I love my wife and children but :

Seems to me, that you need to have a night / week out.

Take her somewhere and talk. And just relax. you'll know after that night / week. if you dont love her anymore.
 
Haven't read the whole thread so may have missed some updates.

You will always have tough times in a relationship. Me and the missus have been through rocky patches and at times I have considered chucking the towel in but I always ask myself "would I be happier if I left" I try to weigh up the pros and cons as objectively as possible and the answer has always been "no"

A lot of the time it's just admiring what others have and you don't. Single friends can do x, y, z you can't. This person can do that blah blah. If things are bad for you walk away, I would despite what I have as you only live once.
 
Ironically, those friends are often jealous of what you have.

Aye.

Was speaking to a friend about this recently. He's always been single, a notorious womaniser, all hiswages for himself so dresses well drives a good car blah blah. The sort oflife that sounds good at times in a 5 year relationship with a kid and mortgage and not massesof disposable income. (though a lovely home, car and the perks)

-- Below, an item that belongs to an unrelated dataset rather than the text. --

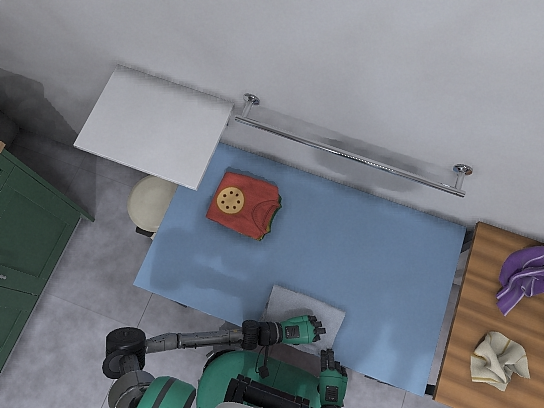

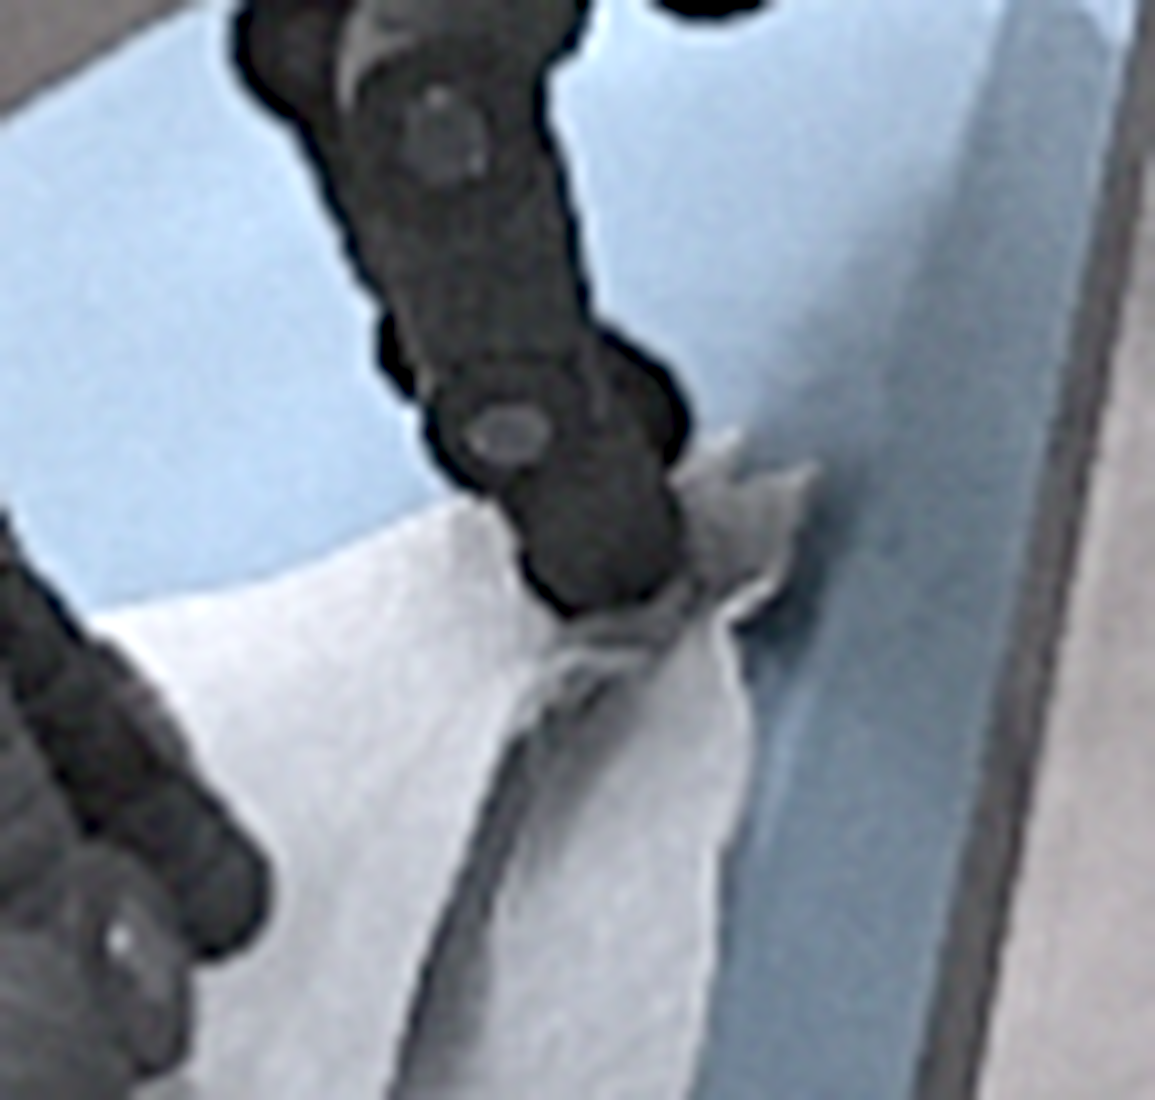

Most of the conversation was him saying how jealous he was if what I had :confused: really helped open my eyes to the fact that most want what they can't/don't have.
 
My dad left when i was 6, it tore me apart and has ****ed me over quite well, for the sake of your kids, and your wife, dont do it, try and find something that will work, and if you do leave, dont be a **** and get re married then not invite your kids, make sure they understand and dont ever ****ing lie
 
Yes you can still fancy them but by that stage you take them for granted so it doesn't seem as exciting as when you first start courting a new partner. I chose the word courting because some people get off on the thrill of the chase, you know, flirting, growing closer, fantasising about them, first kiss that starts on the cheek but doesn't end there etc.

You get a lot more direct signals of interest from a new partner than you do from a long term one, they just go through the motions saying "love you" and give you a kiss goodbye but it almost becomes routine in the way that a handshake with a friend does. You don't get all excited at the prospect of when you are next going to see them.

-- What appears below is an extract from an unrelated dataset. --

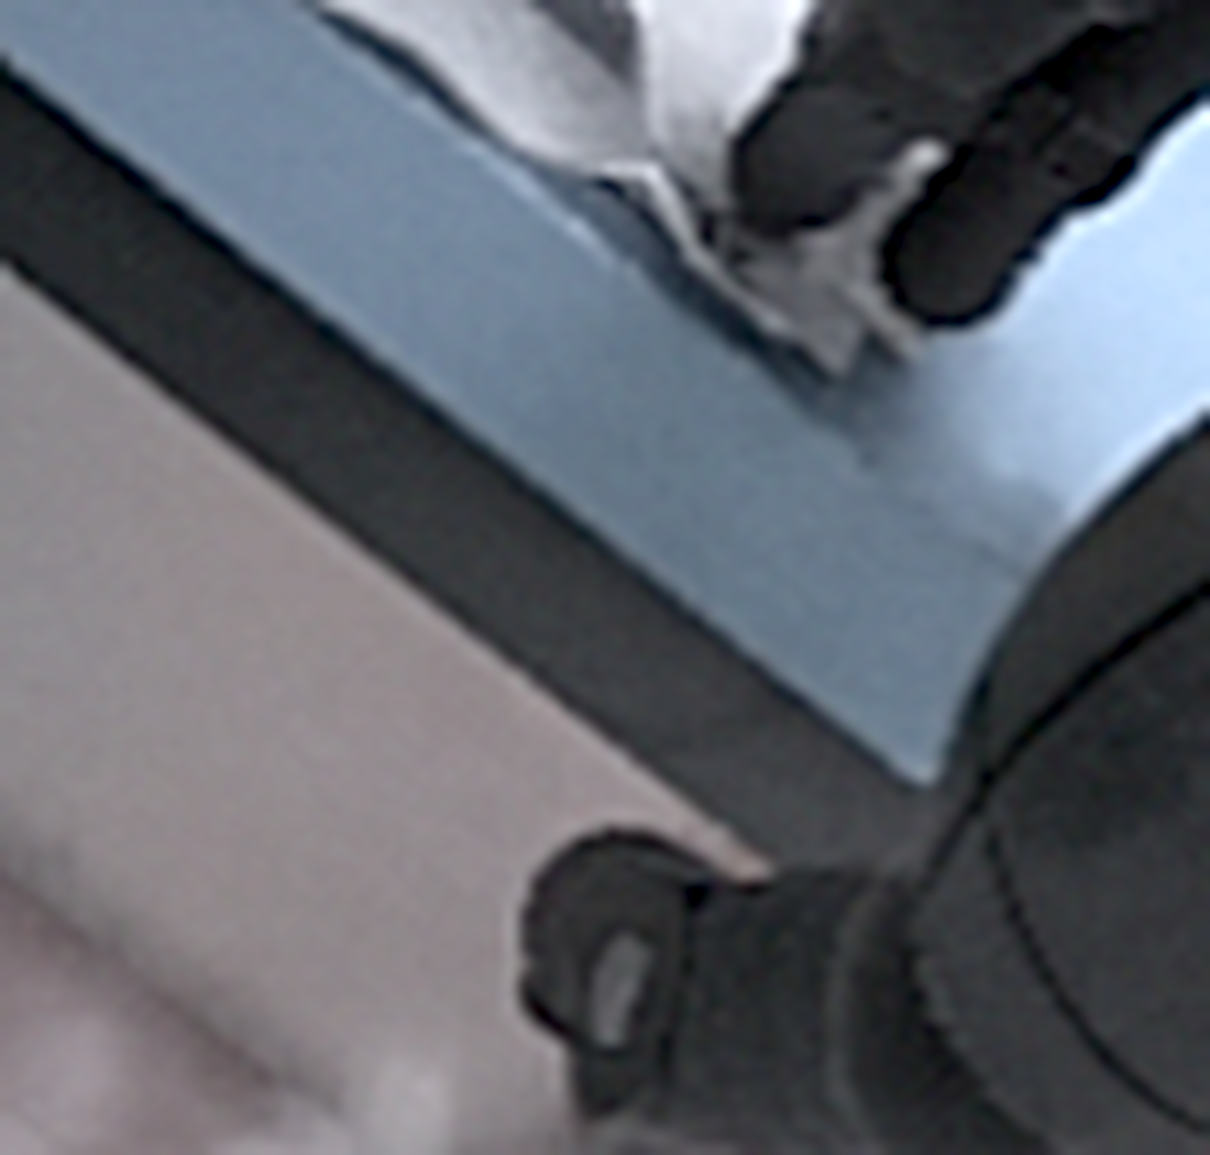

So I think even if you fancy someone just as much it will still 'feel' different once you are in a settled stable relationship.

Good post.


I sometimes feel this way about my labour of love. Been together a while now however there is this nagging feeling that with each drive she isn't quite as exciting as she used to be.

Spent a lot of time and money caring for her, keeping her looking good and running well. Little modifications here to spark things up and make the partnership more harmonious.

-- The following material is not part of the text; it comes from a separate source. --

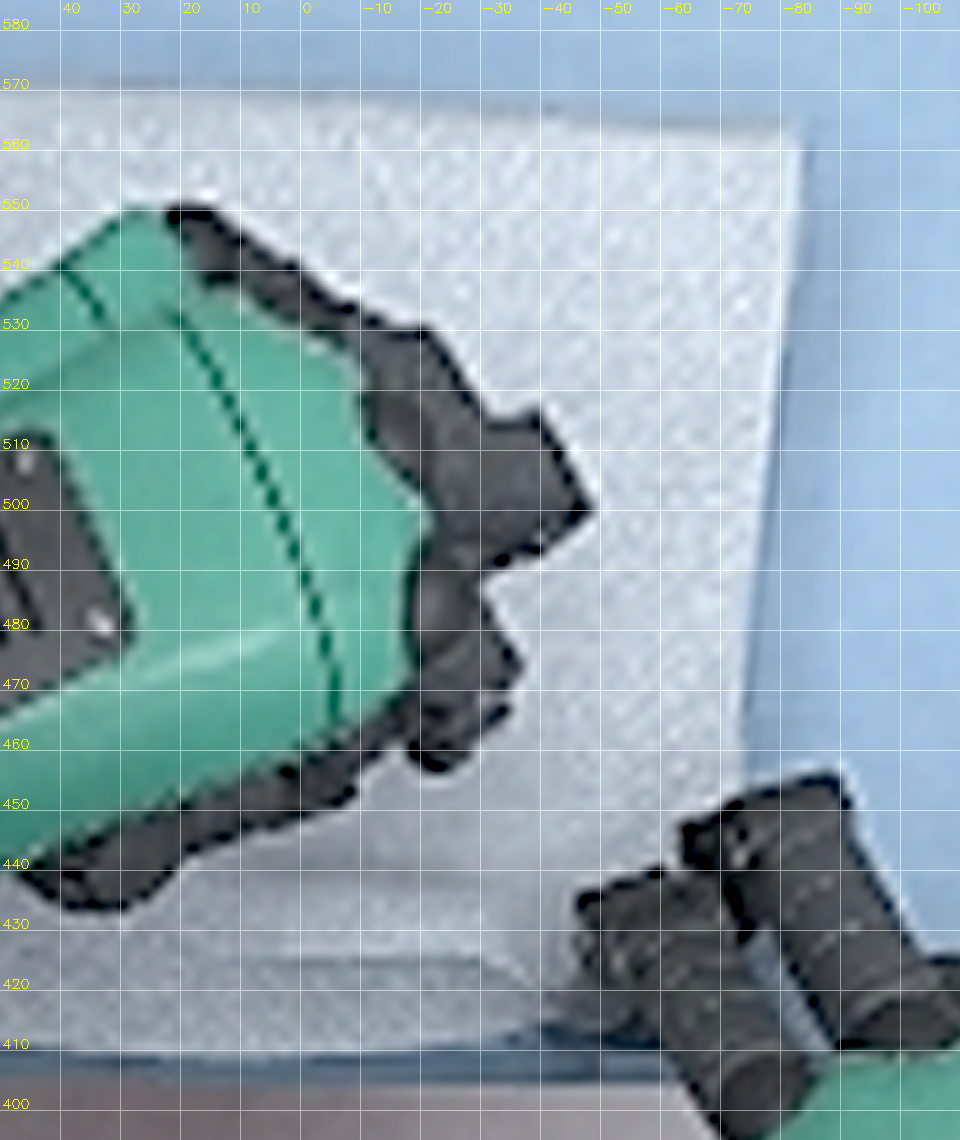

Often I find myself looking at younger, sportier models. Fresh faced, earger and keen to go. The lure of new, mysterious territory is there. Spending time together, pushing the limit and finding where the boundaries lie. All the excitement I think I am looking for.

However as with everything complicated, it's by no means a straight, easy swap. There are all the issues that come with this path: unknown service history, unsympathetical previous owners, possible unreliability, having to start afresh weeding out all the niggles. Sadly even then after all that, theres a high chance of been left high and dry. To top it off I'm not sure I have it in me to go back through the blood sweat and tears again, just to get back to where I am now.

But then I see her, sitting there quitely, waiting for me after work. Her stunning good looks and elegant lines reminding me of what attracted me in the first place. I also remember all the good times, the fun we've had and the fact she hasn't ever let me down. Once inside and all the bad feelings disappear, her smooth running and perky delivery banish all doubt.

I realise I've become complacent and should really be grateful. The admiring looks she gets from passers-by a constant reminder that I've hooked a good 'un.
 
Never give up Hope.

Love isn't just a feeling, it is a decision, at times a tough decision to make. The honeymoon period of love has worn off, now is time for some enduring love!

You made a vow to stay with her through thick or thin, be a man of your word.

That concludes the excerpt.